Trans-Texas Airways (TTA) began serving Brownwood in 1947 on a route between El Paso and Dallas which contained several other stops. The airline began flying Douglas DC-3's and upgraded to Convair 240 and Convair 600 turboprops in the 1960's. TTA changed its name to Texas International Airlines in 1969 and direct flights to Albuquerque were operated periodically. All service ended in 1976.

Eagle Commuter Airlines served BWD from 1976 through 1986 with flights to DFW, San Angelo, Austin, San Antonio, and Houston using Piper Navajo aircraft.

Wise Airlines briefly served BWD in 1985 using Beechcraft 99 aircraft to DFW.

Lone Star Airlines served BWD from 1987 through 1998 with flights to DFW using Piper Navajo and Swearingen Metroliner aircraft.

Big Sky Airlines served BWD from 1999 through 2002 using Swearingen Metroliners to DFW.
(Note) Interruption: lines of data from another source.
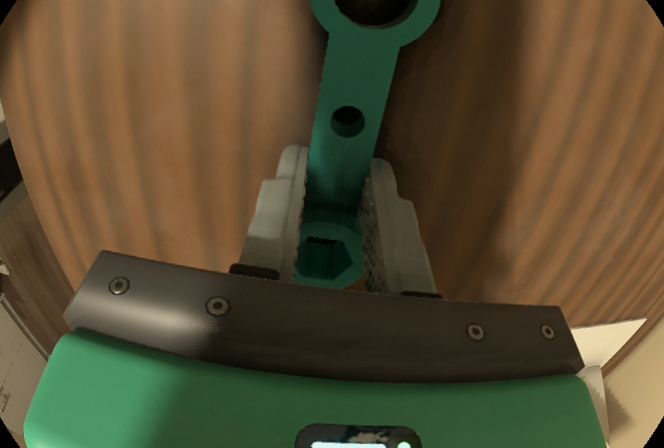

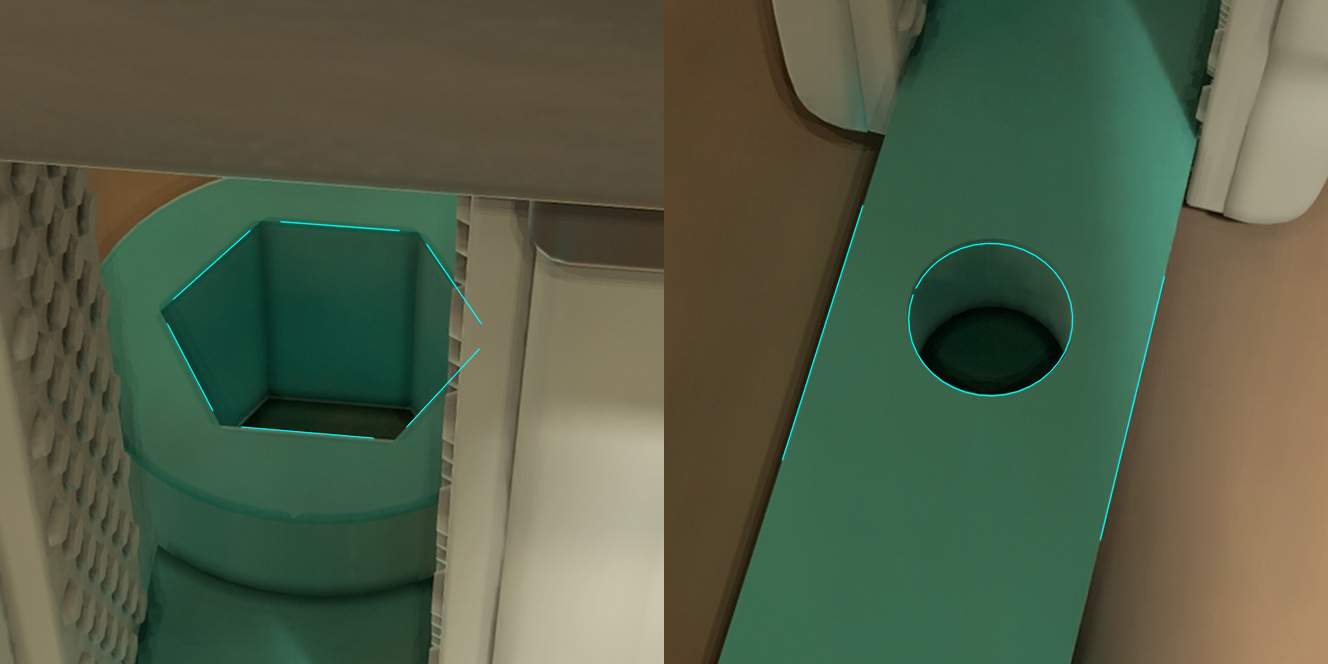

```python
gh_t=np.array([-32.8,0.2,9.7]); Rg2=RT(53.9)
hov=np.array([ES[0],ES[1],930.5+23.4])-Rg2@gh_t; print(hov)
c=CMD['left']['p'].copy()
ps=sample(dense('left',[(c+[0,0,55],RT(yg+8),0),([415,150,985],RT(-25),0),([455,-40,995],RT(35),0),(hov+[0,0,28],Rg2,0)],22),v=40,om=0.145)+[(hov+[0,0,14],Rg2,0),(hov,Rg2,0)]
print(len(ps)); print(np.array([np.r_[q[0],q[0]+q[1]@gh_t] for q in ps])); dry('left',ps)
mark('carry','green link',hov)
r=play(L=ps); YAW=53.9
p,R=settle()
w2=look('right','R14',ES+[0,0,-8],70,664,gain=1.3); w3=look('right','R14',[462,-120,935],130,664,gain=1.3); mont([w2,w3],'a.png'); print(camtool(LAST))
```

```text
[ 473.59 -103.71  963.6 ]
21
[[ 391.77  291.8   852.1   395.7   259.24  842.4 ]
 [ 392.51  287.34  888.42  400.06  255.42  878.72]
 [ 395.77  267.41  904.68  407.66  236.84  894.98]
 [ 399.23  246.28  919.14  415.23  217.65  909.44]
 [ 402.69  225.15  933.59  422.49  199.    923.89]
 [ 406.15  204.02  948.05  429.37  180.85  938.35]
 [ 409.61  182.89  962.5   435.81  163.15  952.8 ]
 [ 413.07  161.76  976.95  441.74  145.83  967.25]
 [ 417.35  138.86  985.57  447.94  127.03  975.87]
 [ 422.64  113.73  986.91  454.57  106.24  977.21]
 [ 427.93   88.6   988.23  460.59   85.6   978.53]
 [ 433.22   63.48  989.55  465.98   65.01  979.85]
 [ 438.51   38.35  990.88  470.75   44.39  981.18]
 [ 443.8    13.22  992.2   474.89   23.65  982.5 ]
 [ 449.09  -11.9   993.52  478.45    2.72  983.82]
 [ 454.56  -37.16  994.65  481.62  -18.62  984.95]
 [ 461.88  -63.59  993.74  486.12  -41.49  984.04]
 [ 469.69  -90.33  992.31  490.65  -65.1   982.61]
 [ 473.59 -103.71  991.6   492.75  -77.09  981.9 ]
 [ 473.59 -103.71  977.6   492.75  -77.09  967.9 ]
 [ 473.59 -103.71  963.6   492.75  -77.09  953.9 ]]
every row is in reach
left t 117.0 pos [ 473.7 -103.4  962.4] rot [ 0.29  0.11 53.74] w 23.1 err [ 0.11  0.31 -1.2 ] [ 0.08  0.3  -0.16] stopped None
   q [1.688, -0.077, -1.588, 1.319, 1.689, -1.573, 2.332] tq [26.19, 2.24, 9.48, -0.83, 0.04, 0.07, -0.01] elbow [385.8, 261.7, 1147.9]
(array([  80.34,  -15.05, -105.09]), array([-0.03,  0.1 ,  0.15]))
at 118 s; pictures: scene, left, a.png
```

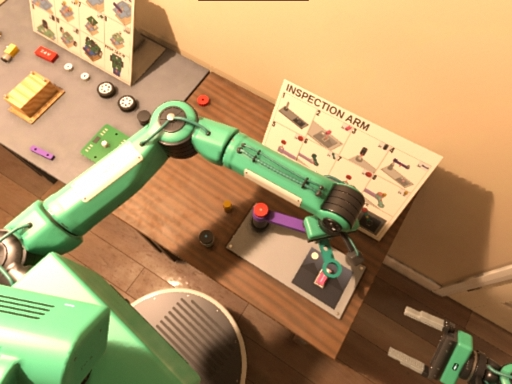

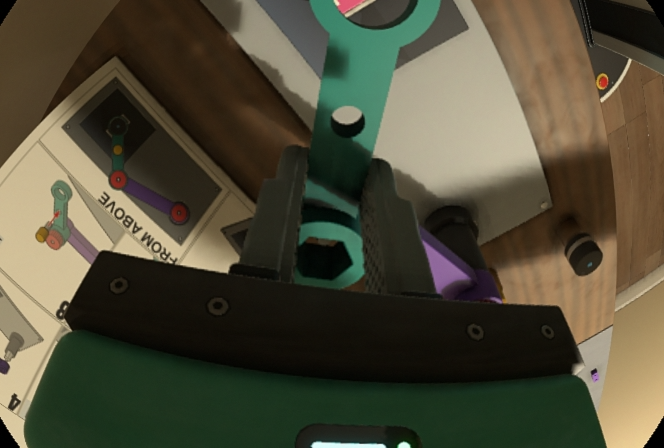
Air Midwest, operating as Mesa Airlines served BWD from 2002 until 2005 when EAS funding had ended. The carrier used Beechcraft 1900D aircraft.

== Facilities==
The airport covers 1,497 acres (606 ha) at an elevation of 1,387 feet (423 m). It has two asphalt runways: 17/35 is 5,599 by 100 feet (1,707 x 30 m) and 13/31 is 4,608 by 101 feet (1,405 x 31 m).

== Cargo airlines ==

| Airlines | Destinations |
|---|---|
| FedEx Express | Austin |

In the year ending May 15, 2020, the airport had 7,600 aircraft operations, average 21 per day: 83% general aviation, 16% air taxi, and 1% military. 34 aircraft were then based at the airport: 29 single-engine, 4 multi-engine, and 1 helicopter.